And the desired form is a dummy variable for each unique string seen anywhere in df$y, i.e.:

data.frame(x = 1:5, A = c(1,1,0,0,0), B = c(0,1,0,1,0), C = c(0,0,1,1,0), D = c(0,0,0,1,0), E = c(0,0,0,0,1))
  x A B C D E
1 1 1 0 0 0 0
2 2 1 1 0 0 0
3 3 0 0 1 0 0
4 4 0 1 1 1 0
5 5 0 0 0 0 1

This naive approach works:

> uniqueStrings <- unique(unlist(df$y))
> n <- ncol(df)
> for (i in 1:length(uniqueStrings)) {
+   df[,  n + i] <- sapply(df$y, function(x) ifelse(uniqueStrings[i] %in% x, 1, 0))
+   colnames(df)[n + i] <- uniqueStrings[i]
+ }

However it is very ugly, lazy and slow with big data frames.

Any suggestions? Something fancy from the tidyverse?
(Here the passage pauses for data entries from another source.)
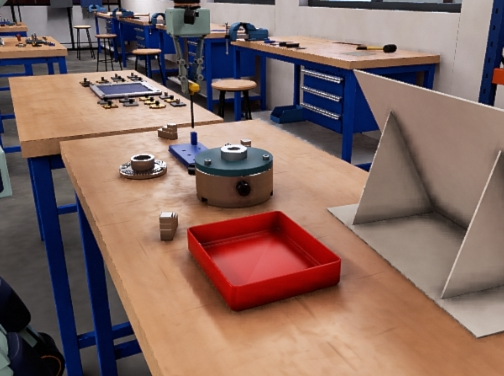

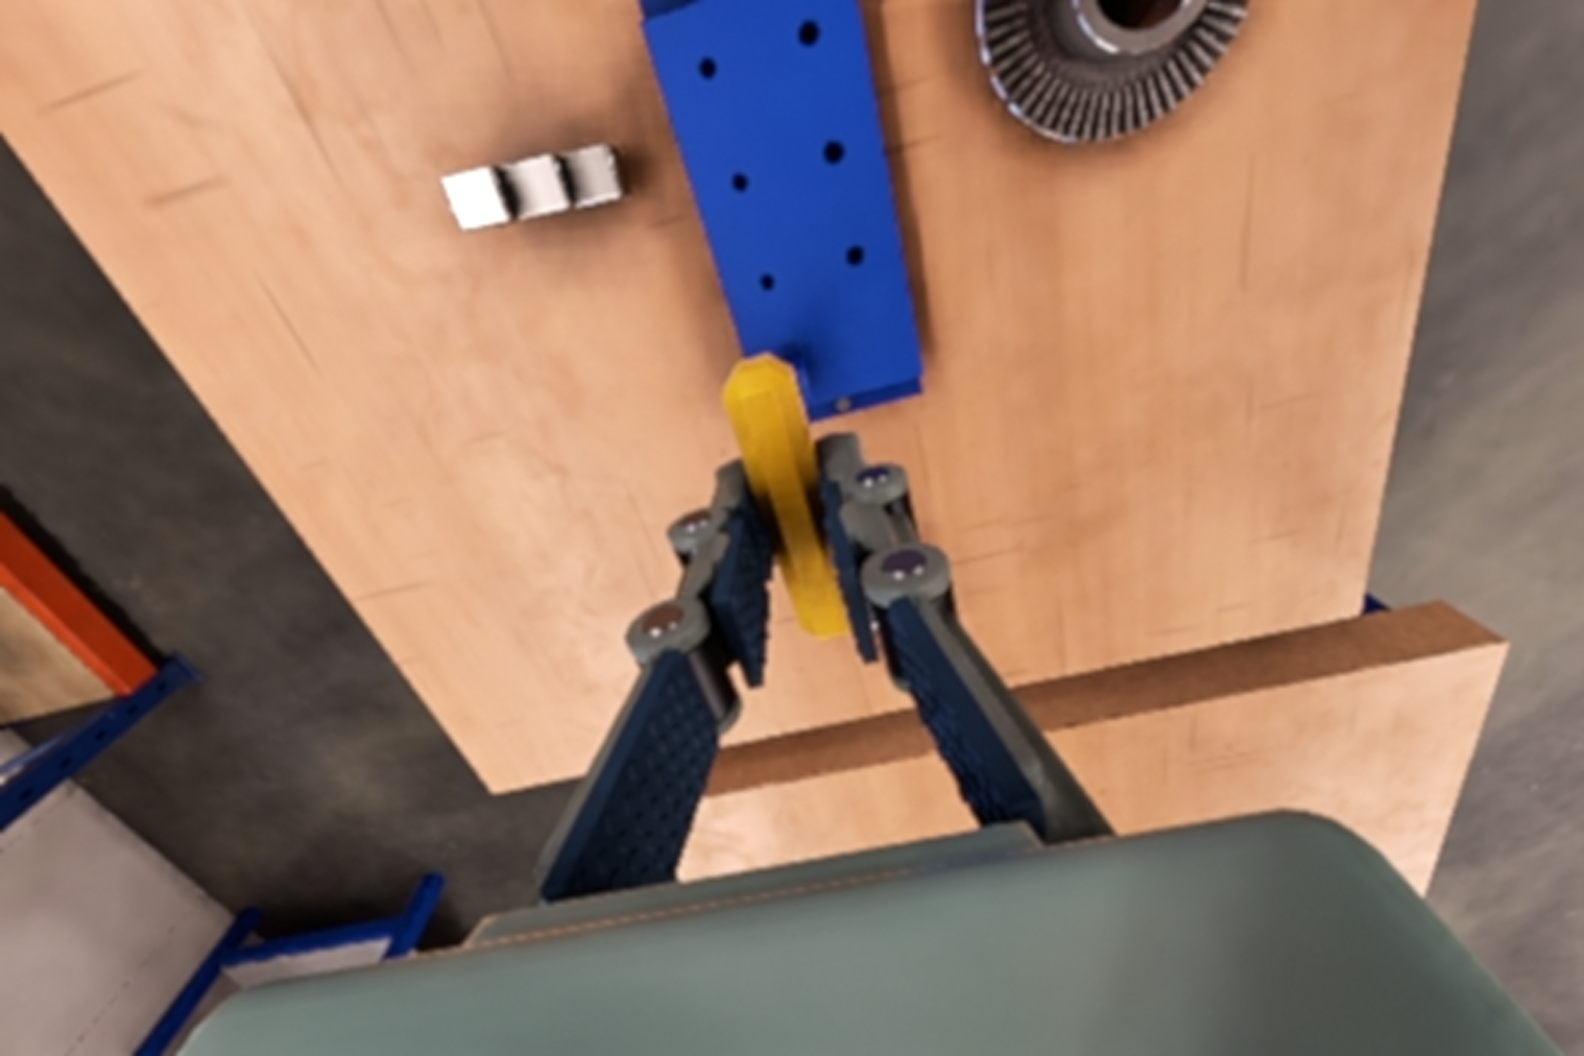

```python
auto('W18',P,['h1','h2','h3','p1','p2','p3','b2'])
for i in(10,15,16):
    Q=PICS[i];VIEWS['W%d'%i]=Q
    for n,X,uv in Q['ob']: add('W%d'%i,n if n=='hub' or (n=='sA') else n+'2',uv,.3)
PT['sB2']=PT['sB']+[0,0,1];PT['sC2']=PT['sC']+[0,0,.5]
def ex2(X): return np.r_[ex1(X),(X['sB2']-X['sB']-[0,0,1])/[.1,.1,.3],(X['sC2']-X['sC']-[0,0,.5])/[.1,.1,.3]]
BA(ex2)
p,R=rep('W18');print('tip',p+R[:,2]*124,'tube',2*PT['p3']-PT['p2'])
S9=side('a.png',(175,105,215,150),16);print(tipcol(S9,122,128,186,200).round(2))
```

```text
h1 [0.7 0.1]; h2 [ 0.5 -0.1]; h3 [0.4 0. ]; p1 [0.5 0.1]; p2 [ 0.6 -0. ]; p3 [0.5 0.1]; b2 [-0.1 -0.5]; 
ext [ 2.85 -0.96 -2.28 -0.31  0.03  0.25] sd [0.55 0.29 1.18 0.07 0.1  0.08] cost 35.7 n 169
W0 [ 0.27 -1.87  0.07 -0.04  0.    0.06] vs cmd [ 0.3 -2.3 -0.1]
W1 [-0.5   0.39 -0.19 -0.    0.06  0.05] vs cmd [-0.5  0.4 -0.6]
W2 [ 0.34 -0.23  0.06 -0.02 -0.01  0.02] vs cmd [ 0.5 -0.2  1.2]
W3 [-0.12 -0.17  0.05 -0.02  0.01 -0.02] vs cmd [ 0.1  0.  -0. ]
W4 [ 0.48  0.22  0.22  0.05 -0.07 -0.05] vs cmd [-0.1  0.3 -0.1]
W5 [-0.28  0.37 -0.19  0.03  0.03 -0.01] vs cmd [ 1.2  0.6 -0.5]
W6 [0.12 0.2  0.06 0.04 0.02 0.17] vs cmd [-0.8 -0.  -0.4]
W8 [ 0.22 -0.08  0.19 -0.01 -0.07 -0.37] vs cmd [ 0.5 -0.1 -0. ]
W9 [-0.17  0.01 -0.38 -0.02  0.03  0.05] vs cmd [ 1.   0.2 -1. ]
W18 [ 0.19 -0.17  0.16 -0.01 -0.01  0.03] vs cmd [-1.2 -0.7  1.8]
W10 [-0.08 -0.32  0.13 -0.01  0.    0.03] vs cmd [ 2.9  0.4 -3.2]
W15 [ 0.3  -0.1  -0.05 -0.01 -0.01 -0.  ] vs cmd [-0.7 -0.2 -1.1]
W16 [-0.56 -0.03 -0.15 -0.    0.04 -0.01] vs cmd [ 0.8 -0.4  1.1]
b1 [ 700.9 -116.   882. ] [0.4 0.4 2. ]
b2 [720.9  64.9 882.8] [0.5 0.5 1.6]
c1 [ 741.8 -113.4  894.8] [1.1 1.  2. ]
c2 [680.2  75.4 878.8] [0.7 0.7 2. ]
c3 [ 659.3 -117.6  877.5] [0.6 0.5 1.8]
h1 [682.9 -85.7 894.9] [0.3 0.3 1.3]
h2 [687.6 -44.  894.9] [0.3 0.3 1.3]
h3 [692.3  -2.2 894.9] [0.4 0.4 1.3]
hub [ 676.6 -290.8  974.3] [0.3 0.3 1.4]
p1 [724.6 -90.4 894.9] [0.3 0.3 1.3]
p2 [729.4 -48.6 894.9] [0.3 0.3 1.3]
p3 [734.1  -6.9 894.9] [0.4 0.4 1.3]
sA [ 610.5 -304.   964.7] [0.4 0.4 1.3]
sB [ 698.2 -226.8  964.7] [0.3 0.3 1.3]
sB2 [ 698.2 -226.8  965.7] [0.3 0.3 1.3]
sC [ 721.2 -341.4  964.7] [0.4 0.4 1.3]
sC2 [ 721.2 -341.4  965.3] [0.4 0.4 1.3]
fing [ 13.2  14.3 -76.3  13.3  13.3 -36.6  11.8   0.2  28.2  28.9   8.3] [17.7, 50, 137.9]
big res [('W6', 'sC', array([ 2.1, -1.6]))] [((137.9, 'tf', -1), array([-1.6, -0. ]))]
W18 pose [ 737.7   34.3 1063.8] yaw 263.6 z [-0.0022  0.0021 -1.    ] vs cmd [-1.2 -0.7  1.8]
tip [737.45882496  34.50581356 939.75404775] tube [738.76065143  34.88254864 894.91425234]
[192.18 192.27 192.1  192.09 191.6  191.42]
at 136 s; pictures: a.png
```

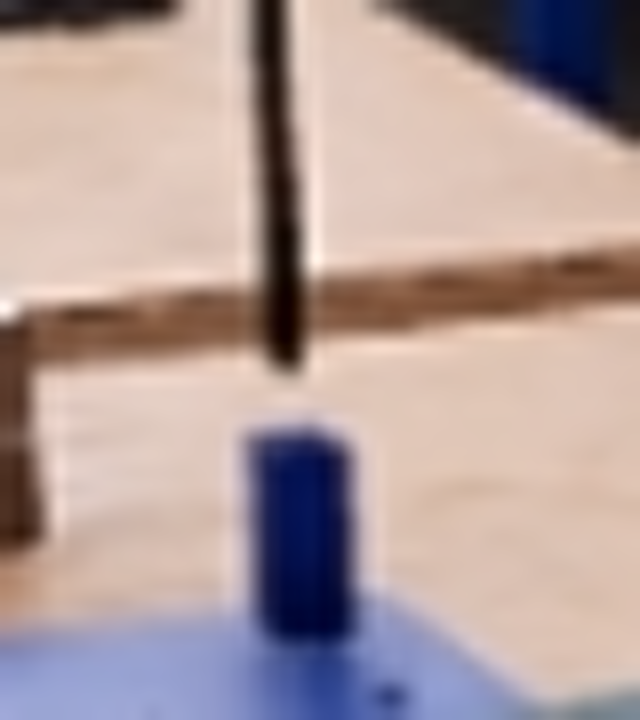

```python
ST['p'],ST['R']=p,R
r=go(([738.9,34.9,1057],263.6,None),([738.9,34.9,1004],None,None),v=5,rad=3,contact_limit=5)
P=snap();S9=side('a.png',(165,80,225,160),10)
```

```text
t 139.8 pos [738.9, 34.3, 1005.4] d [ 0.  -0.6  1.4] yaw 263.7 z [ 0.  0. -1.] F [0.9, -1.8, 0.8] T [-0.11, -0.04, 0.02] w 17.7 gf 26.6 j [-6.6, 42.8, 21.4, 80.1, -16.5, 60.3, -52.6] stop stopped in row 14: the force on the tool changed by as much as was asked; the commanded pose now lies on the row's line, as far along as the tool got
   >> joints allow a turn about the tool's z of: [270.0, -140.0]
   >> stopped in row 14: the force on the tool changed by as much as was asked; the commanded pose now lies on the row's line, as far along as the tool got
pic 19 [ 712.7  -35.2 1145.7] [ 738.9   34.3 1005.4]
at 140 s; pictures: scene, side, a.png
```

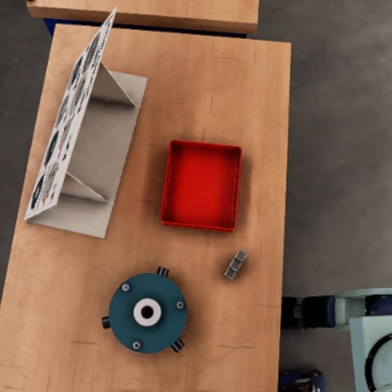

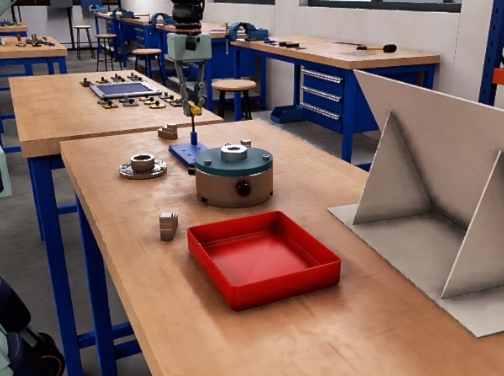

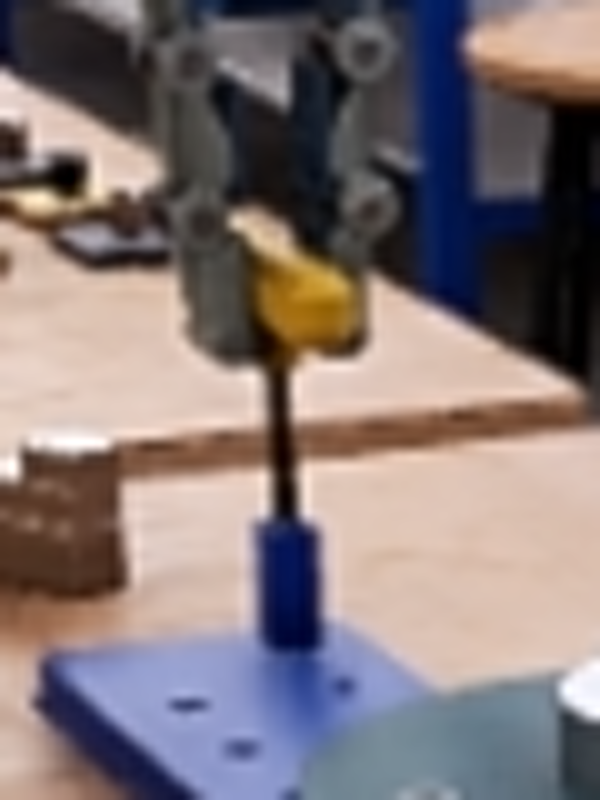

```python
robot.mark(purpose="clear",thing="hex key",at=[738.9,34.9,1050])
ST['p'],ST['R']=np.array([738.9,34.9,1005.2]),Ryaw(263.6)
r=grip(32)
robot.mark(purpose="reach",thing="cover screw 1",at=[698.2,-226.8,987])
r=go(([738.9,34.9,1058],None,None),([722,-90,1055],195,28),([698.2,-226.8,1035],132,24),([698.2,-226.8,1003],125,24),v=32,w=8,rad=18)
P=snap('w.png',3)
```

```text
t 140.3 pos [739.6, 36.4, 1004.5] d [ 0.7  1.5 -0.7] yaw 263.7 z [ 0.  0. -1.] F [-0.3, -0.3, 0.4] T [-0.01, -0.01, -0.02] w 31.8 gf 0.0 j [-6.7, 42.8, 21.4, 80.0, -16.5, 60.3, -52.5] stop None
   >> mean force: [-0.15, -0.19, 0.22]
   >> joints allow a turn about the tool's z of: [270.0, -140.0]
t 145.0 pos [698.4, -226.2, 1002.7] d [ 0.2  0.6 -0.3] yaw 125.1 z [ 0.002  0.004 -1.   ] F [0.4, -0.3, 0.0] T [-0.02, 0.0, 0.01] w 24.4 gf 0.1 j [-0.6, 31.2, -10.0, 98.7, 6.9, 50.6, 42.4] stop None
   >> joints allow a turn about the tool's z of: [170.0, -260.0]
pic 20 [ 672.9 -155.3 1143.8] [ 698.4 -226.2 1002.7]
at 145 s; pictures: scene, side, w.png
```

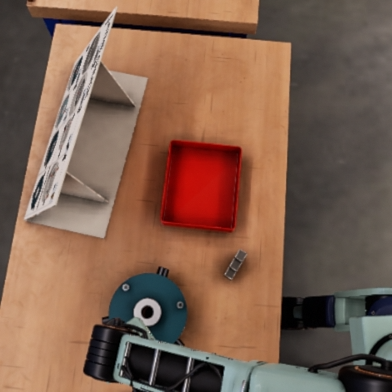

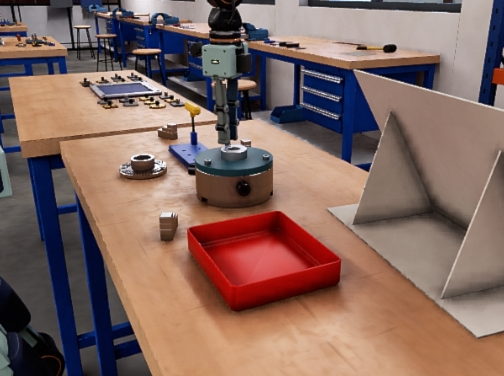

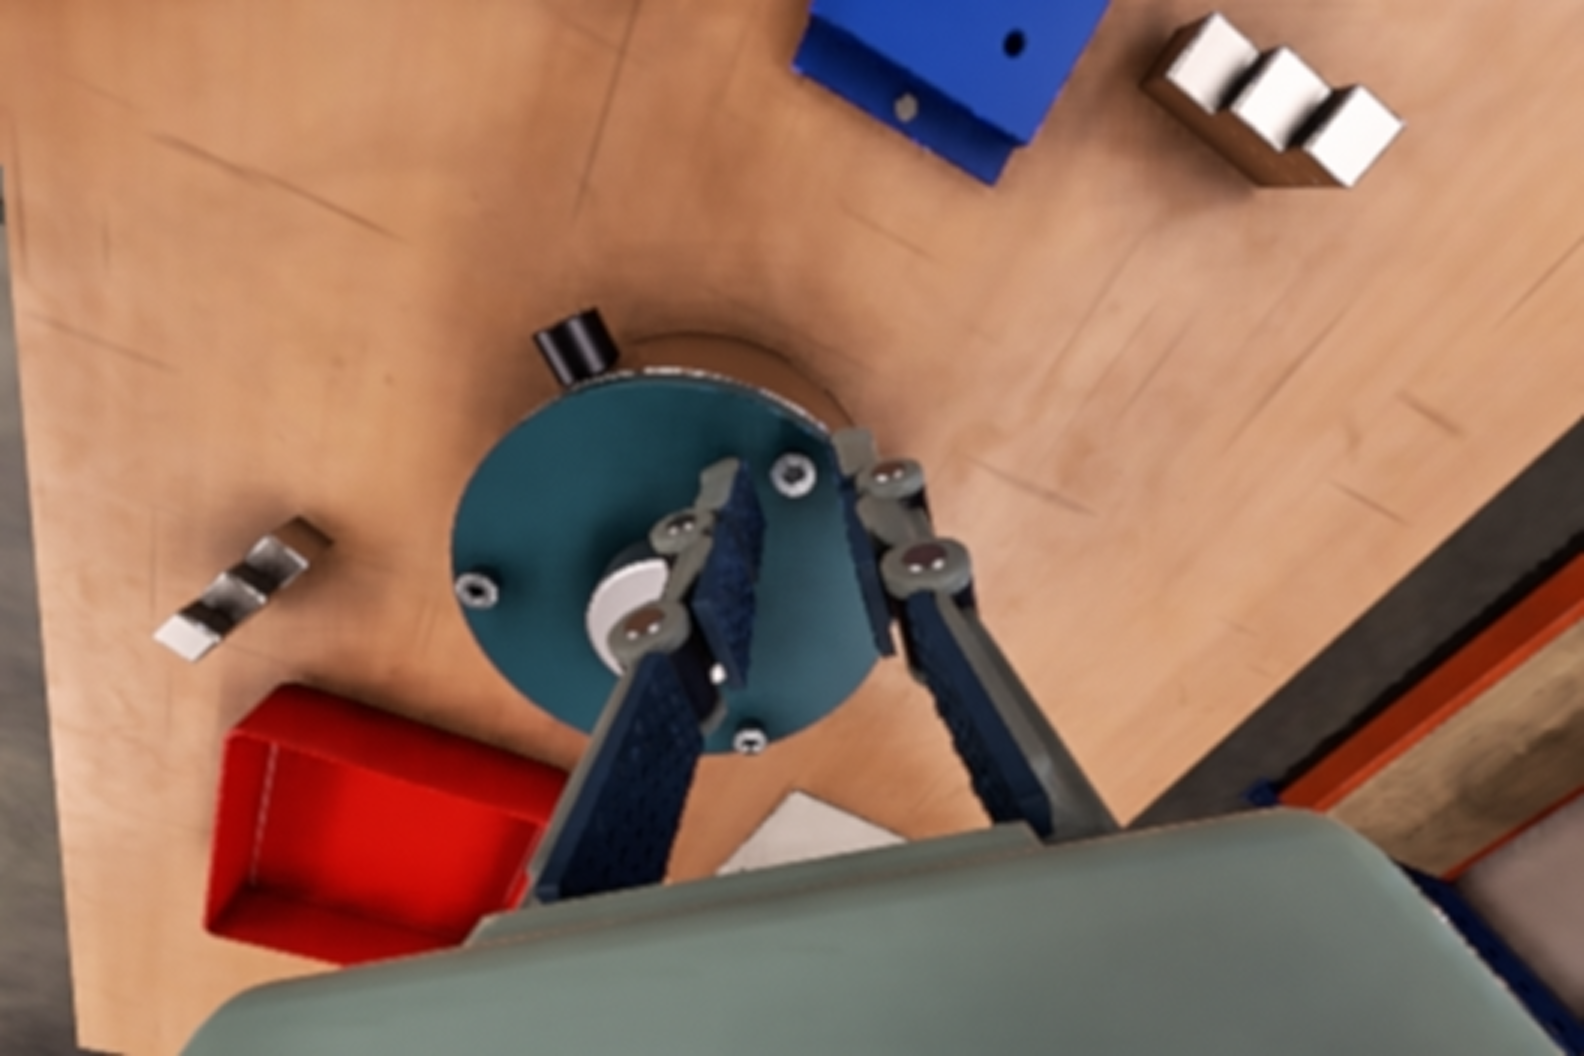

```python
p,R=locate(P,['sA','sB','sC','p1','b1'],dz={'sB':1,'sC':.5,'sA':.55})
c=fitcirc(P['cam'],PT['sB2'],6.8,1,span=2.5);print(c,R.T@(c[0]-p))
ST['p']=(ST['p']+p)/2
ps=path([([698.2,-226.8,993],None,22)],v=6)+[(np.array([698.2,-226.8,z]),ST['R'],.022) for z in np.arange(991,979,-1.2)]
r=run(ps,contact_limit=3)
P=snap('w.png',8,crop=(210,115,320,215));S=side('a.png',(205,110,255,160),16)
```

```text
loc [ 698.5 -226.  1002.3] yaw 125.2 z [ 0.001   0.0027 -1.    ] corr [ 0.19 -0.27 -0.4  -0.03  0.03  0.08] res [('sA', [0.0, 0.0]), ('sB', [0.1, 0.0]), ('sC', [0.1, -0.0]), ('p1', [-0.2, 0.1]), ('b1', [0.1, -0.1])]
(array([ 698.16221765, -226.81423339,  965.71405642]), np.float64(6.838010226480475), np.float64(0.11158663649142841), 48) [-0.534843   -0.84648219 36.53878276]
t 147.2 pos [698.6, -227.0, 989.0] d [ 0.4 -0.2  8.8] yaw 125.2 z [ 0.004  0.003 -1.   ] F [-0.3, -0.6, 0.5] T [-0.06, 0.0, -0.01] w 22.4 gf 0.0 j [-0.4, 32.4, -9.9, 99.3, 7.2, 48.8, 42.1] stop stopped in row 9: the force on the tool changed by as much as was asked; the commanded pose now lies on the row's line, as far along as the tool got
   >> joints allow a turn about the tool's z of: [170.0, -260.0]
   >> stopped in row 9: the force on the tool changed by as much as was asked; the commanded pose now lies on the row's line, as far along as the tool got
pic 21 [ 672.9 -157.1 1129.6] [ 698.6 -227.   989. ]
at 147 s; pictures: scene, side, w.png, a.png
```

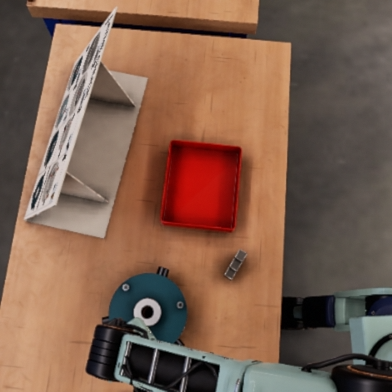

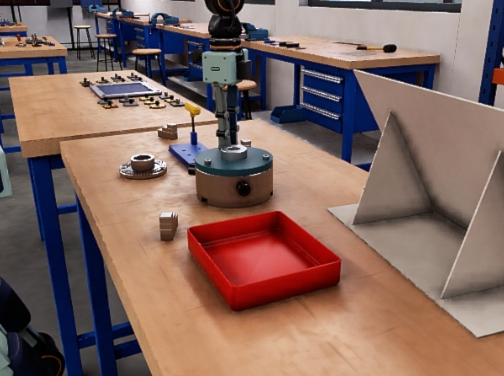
UPDATE: I got 3 different approaches below. I tested them using system.time on my (Windows 7, 32GB RAM) laptop on a real dataset, comprising of 1M rows, each row containing a list of length 1 to 4 strings (out of ~350 unique string values), overall 200MB on disk. So the expected result is a data frame with dimensions 1M x 350. The tidyverse (@Sotos) and base (@joel.wilson) approaches took so long I had to restart R. The qdapTools (@akrun) approach however worked fantastic:

> system.time(res1 <- mtabulate(varsLists))
   user  system elapsed 
  47.05   10.27  116.82

So this is the approach I'll mark accepted.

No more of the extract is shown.